An introduction to QBism: putting the humans into quantum theory – Fellows’ seminar by Ruediger Schack

26 July 2019

“There is no typo in the title: While the similarity with Cubism is fully intended, QBism is not an art movement but a radically new way to make sense of quantum theory. The name derives from Quantum Bayesianism, a precursor of QBism. In this talk I will explain what QBism is and how it changes the way we look at the world,” said Ruediger Schack of the Department of Mathematics Royal Holloway, University of London. Schack was presenting the first seminar of the second STIAS semester and is at STIAS along with project colleagues Christopher Fuchs of the University of Massachusetts, Richard Healey of the University of Arizona, Thomas Ryckman of Stanford University and Jacques Pienaar of the International Institute of Physics, Brazil.

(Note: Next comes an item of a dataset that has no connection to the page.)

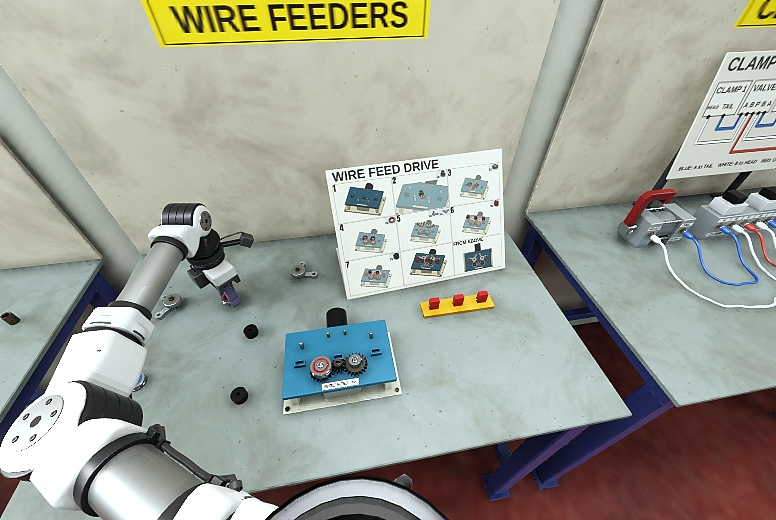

The group has worked on this project at STIAS since 2012 and Schack described the work at STIAS as having “been crucial to the development of the field”.

“QBism (pronounced ‘cubism’) is an interpretation of quantum mechanics – the Q – that takes an agent’s actions and the resulting personal consequences for the agent as the central concerns of the theory,” he said.

“This contrasts with the usual talk we hear from physicists of (passive) observers, macroscopically defined quantum measurements, and objective measurement outcomes,” he added.

Schack - 1
STIAS fellow Ruediger Schack during his seminar on 18 July 2019

People matter

“Basically the message of QBism is that people (more generally, ‘agents’) matter – that people play a creative function in the world. Quantum mechanics therefore does not provide an objective, agent-independent description of the world – it rules out a ‘view from nowhere’,” said Schack.

Schack explained that in QBism, there are no objective elements of reality that determine outcomes or probabilities of outcomes. Rather, every quantum measurement is an action on the world by an agent using their judgment and experience that results in the creation of something new. It implies that the world does not evolve according to an objective mechanism.

He explained that the B initially stood for Bayesian which accounts for probabilities but this is now regarded as too narrow, so currently it is ‘Bettabilitarian’. “This basically means that the world is bettable,” he said, “and implies that any agent can bet or predict future expectations on the basis of past experiences.”

“The interpretation is distinguished by its use of a subjective Bayesian account of probabilities to understand the quantum mechanical Born rule (the means by which quantum theory calculates probabilities) as a normative addition to good decision making,” he added.

“This means probability depends on previous experiences and beliefs.”

“However, the Born rule is not a law dictating what the world must do, but a statement about how each of us can strategise to best survive and prosper in an unruly, only partially controllable world,” he continued.

He explained the way quantum mechanics uses wavefunctions – not to describe the world, but to navigate it. “A wavefunction is a mathematical object to capture the probability of finding a particle at a given position,” he said. “However, in QBism wavefunctions are personal to the agent using it to guide his or her actions.”

“Quantum Bettabilitarianism – QBism – is therefore a tool that helps agents to gamble on the consequences of their actions,” he continued. “According to QBism, quantum mechanics is a theory that any agent can use to better survive in the world, based on his or her prior experience. The laws of quantum mechanics are not laws of nature, but tools that help agents to navigate the world and tell us how to act optimally.”

The multidisciplinary group, which Schack described as “a lucky meeting of minds”,will use its current visit to STIAS to explore new directions in this field and to debate aspects of the ontology and phenomenology of QBism.